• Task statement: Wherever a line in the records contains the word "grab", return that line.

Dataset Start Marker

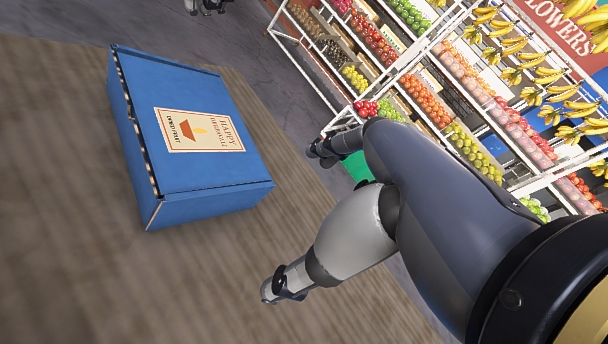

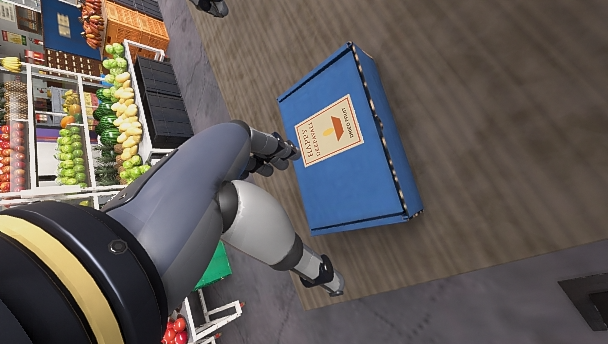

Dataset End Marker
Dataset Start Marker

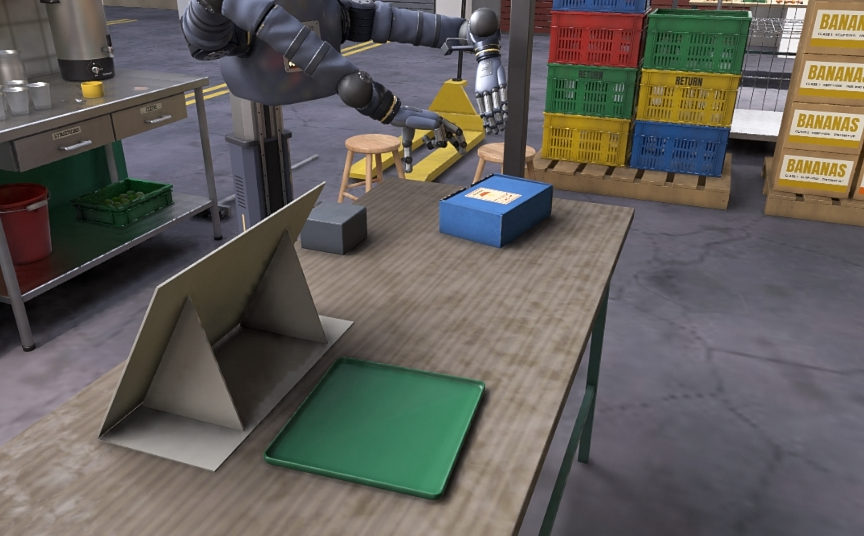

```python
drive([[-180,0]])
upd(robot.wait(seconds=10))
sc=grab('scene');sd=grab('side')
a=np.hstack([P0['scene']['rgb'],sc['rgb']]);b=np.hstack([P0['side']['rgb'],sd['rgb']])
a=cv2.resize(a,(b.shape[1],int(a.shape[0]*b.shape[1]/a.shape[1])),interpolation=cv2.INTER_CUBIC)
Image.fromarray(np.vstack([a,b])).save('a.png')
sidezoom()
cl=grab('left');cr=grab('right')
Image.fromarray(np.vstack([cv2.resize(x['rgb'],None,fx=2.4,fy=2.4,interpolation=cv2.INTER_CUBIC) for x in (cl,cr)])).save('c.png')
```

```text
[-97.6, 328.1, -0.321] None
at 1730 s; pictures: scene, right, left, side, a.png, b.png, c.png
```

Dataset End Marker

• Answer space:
sc=grab('scene');sd=grab('side')
cl=grab('left');cr=grab('right')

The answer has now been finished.